Toby Clements is best known for his Daily Domain Newsletter. You may remember him from back in the Latonas.com days. Having been involved in high-ticket sales for his entire career, Toby has “sales know-how” running through his veins. Like many domain success stories, Toby says that stumbling across domaining was just dumb-luck. But it took skill and effort to turn that dumb-luck in to success. Toby set aside some time to answer a few questions for me.
Mike: Years ago, you managed a similar domain name list for Latonas.com. What circumstances led to you continuing to grow the newsletter outside of Latonas.com?
Toby: At that time, the CEO decided to close down the newsletter, but I didn’t want it to happen. When I decided to part company and go out on my own, I purchased the database, fully knowing that I wanted to get back into brokering domains with the newsletter as the main vehicle. We now have a full blown end user department as well, therefore we can hit the aftermarket as well as business owners when brokering names.
Also, the truth is I love the newsletter and all of my subscribers. Every day is filled with cutting deals and doing what I love which is Sales! What could be better than that?
Mike: What steps have you taken to grow the list over the years? Have you found some methods work better than others?
Toby: You know, it’s tough to grow the list and keep the quality there. I could easily buy emails or do what a lot of people do and just add people, but I only want people in there that have a true interest in domains.
For example, the bulk of the database was built when we were holding auctions around the world, from trade shows and other domain events. From a business side, we captured Fortune 100 and 500 companies from our outbound marketing efforts as well.
Over the years, with sales and acquisitions pushing the upper eight figures, we have met or corresponded with countless investors, speculators, end users, etc…. We always had the goal of getting them to sign up and did a great job of keeping that focus.
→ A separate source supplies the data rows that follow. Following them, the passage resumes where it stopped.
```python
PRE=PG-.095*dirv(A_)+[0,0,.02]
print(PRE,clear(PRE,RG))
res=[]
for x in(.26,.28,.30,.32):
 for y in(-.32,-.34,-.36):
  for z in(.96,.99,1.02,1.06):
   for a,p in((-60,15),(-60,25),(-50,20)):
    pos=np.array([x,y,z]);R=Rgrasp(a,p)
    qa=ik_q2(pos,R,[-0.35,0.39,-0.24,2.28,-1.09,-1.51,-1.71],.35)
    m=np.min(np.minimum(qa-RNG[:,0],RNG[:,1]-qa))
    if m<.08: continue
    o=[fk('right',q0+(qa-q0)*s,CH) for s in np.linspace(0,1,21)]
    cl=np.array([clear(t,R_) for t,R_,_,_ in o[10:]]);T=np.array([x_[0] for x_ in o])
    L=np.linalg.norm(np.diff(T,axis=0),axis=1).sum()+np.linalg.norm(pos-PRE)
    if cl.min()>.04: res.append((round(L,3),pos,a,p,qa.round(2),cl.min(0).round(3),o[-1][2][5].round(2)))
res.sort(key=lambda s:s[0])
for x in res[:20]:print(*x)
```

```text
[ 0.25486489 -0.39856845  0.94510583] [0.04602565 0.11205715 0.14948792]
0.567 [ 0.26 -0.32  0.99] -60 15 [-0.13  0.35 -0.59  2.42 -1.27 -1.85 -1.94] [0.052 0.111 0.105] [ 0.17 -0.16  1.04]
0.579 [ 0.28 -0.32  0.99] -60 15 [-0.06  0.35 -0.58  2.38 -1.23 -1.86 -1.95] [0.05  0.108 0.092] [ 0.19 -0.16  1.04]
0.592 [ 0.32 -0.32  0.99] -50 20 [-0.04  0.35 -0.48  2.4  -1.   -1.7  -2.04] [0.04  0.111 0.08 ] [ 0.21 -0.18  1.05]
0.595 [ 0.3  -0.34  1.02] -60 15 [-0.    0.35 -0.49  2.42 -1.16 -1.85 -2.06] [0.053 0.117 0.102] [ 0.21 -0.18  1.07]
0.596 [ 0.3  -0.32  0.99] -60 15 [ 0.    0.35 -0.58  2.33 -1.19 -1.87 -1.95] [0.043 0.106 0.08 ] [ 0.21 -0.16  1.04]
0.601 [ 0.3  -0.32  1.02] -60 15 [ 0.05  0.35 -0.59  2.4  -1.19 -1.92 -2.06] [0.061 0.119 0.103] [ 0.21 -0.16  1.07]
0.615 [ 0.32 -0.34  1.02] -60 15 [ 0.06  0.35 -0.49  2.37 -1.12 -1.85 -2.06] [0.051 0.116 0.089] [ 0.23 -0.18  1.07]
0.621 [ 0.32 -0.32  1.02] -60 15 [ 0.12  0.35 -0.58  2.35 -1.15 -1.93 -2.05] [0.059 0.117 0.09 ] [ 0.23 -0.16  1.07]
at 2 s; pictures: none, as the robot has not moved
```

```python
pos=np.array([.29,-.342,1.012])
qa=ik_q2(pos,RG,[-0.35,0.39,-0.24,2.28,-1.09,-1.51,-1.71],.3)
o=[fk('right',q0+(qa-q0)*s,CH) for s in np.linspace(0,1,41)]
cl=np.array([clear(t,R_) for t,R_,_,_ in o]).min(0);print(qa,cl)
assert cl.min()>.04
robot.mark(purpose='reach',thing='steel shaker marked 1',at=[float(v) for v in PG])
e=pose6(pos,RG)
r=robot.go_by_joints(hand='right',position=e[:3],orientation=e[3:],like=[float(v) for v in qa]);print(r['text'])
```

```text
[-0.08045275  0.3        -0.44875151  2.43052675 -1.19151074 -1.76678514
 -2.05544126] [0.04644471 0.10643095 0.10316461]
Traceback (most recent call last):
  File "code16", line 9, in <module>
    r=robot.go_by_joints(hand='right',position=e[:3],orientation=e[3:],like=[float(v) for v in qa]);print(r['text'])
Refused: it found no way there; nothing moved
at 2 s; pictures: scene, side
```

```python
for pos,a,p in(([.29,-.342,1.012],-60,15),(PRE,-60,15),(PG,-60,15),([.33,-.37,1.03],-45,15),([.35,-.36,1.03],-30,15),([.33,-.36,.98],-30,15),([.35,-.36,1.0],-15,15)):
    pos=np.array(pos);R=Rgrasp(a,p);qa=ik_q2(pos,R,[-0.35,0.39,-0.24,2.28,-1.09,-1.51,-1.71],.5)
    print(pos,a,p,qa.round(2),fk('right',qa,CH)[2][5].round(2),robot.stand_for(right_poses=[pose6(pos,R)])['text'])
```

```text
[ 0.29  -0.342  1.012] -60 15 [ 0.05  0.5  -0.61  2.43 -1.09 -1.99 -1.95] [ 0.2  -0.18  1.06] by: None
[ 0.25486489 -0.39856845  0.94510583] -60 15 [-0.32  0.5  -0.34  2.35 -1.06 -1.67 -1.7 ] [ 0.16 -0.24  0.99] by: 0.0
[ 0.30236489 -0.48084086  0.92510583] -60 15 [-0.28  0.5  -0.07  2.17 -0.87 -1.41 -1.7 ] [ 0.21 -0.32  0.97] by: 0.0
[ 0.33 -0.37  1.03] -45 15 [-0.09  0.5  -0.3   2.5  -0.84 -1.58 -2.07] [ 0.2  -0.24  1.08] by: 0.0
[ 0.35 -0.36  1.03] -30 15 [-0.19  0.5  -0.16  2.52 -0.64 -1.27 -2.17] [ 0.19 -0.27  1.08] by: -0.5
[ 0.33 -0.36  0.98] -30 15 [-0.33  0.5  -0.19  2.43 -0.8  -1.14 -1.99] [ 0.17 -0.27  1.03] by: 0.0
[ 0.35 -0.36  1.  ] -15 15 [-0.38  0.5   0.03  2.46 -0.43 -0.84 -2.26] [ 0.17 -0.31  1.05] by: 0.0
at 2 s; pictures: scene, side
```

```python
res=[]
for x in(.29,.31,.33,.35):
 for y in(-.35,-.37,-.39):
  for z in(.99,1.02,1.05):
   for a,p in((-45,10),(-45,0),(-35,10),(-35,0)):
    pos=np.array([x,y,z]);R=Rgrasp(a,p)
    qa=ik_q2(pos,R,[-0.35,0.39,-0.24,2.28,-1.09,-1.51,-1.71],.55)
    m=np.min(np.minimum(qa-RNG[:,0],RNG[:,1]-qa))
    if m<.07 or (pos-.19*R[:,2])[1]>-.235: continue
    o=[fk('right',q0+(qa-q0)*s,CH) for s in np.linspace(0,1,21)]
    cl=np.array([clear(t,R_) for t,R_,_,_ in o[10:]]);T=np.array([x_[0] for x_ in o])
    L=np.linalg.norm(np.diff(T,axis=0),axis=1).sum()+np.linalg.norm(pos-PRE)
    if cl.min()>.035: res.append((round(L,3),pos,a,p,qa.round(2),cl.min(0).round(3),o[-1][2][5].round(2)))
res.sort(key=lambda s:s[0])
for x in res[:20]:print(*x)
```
I’ve tried other things, like asking for all of my subscribers to get one person to sign up, but ultimately, it takes time and hard work to get real results. It’s like watching the grass grow sometimes, but again, it’s all about the quality.
Mike: How effective is the list in selling names? Are most of the names submitted by individuals or other brokerage firms?
Toby: It’s really hit or miss. I don’t know from one day to the next what will sell and what will not. In today’s market, you have to have rock solid domains at very attractive prices. People are still coming to terms that we aren’t in the 2007/2008 market, but I have seen most people understanding just that.
As for the second question, it’s both. Clearly most of our submissions are from individuals and businesses, but I am a huge fan of co-brokering domains. If you have something and can’t move it, why not give it a shot on another platform? It just makes good business sense to split a commission, rather than have no sale at all. As I’ve said a million times, 50% of something is better than 100% of nothing.
Mike: What are some of the best names you’ve come across while running the newsletter? Did they sell via the newsletter?
Toby: Well, that’s a tough question to answer. I see more names that most people out there. We get 5,000+ submissions a week in most cases, therefore I have premium domains around me at all times. Pure Geo’s, Short Domains, Revenue Deals, etc… And yes, a lot of them sell in my newsletter 😉
Mike: Not all too long ago, you picked up Toby.com. What’s been the impact of owning a 4 letter dot com that happens to be your name? Can you tell us about the acquisition?
Toby: Without question, it’s my favorite acquisition of all time. It took me (and my brother, David) over five years of negotiating with the other “Toby” that owned it since registering it. Basically, we got a first right of refusal on a hand shake and I followed up with him on a regular basis over the years. One day, he emailed me out of the blue and said his health was failing, therefore he needed to move it. I purchased it for the amount we discussed back in 2007 when the market was much higher, but given it’s my name and I am a domain broker, I just couldn’t resist it. I won’t disclose the price, but let’s just say I could have a real nice car in my driveway for what I did pay.
Now, I love it when people ask for my email address. It’s Toby@Toby.com, of course 😉
Mike: What advice do you have for domainers looking to sell their names or to acquire more domains?
Toby: Well, my take has always been that you make your money on the acquisition side. You will rarely see me celebrate when I sell a name, but when I buy one right, I get all kinds of giddy.
For people buying, I would suggest to invest in a few good or decent names rather than a lot of junk. I see people with portfolios that just make no sense whatsoever. You’re better off with one premium domain rather than 100 sub par names. I’m a fan of .com, .net, .org, .ca, etc…. Be cautious if you stray away from these and if you do, make sure you are getting a good deal.
For people selling, just don’t be greedy. If you think you’re going to retire off of a name you bought for $5,000, chances are you’re wrong. If you’re reasonable with your asking price, you can make profit on a regular basis, reinvest and do it again.
Mike: As a last word, what’s your opinion on the new TLDs? What impact will it have on domaining?
Toby: Tough question and I am still on the fence. Overall, there has been a lot of hype and money splashed around with this, therefore I think there will be a few successes, but more failures than anything.
One of my concerns is the public at large can hardly comprehend what we do now and they hate change too. It’s going to take years and years for anything to gel from this. In the interim, my plan is to continue selling my core product being the .com.
As a broker, I will happily take on the extra inventory from those who are successful with the new gTLD as well, therefore I wish everyone the best that is planning a launch.